Zero-Shot Adaptation of Behavioral Foundation Models to Unseen Dynamics
Abstract
Behavioral Foundation Models (BFMs) proved successful in producing near-optimal policies for arbitrary tasks in a zero-shot manner, requiring no test-time retraining or task-specific fine-tuning. Among the most promising BFMs are the ones that estimate the successor measure learned in an unsupervised way from task-agnostic offline data. However, these methods fail to react to changes in the dynamics, making them inefficient under partial observability or when the transition function changes. This hinders the applicability of BFMs in a real-world setting, e.g., in robotics, where the dynamics can unexpectedly change at test time. In this work, we demonstrate that Forward–Backward (FB) representation, one of the methods from the BFM family, cannot produce reasonable policies under distinct dynamics, leading to an interference among the latent policy representations.
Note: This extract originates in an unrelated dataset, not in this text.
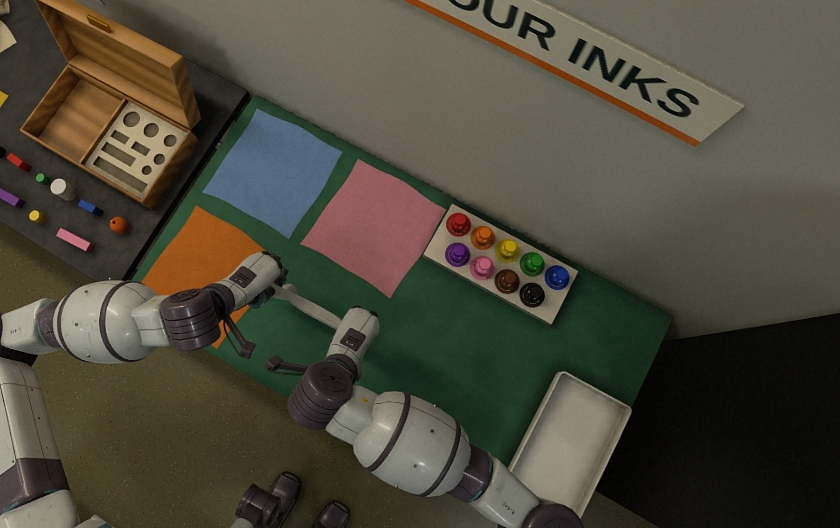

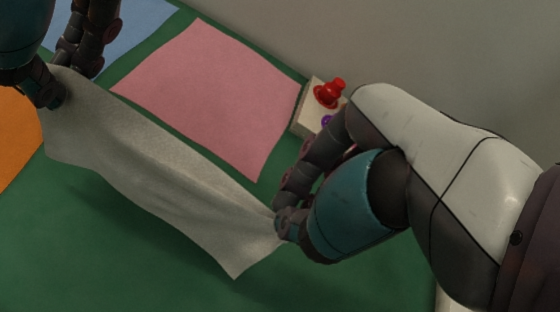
To address this, we propose an FB model with a transformer-based belief estimator, which greatly facilitates zero-shot adaptation. Additionally, we show that partitioning the policy encoding space into dynamics-specific clusters, aligned with the context-embedding directions, yields additional gain in performance. Those traits allow our method to respond to the dynamics mismatches observed during training and to generalize to unseen ones. Empirically, in the changing dynamics setting, our approach achieves up to a 2x higher zero-shot returns compared to the baselines for both discrete and continuous tasks.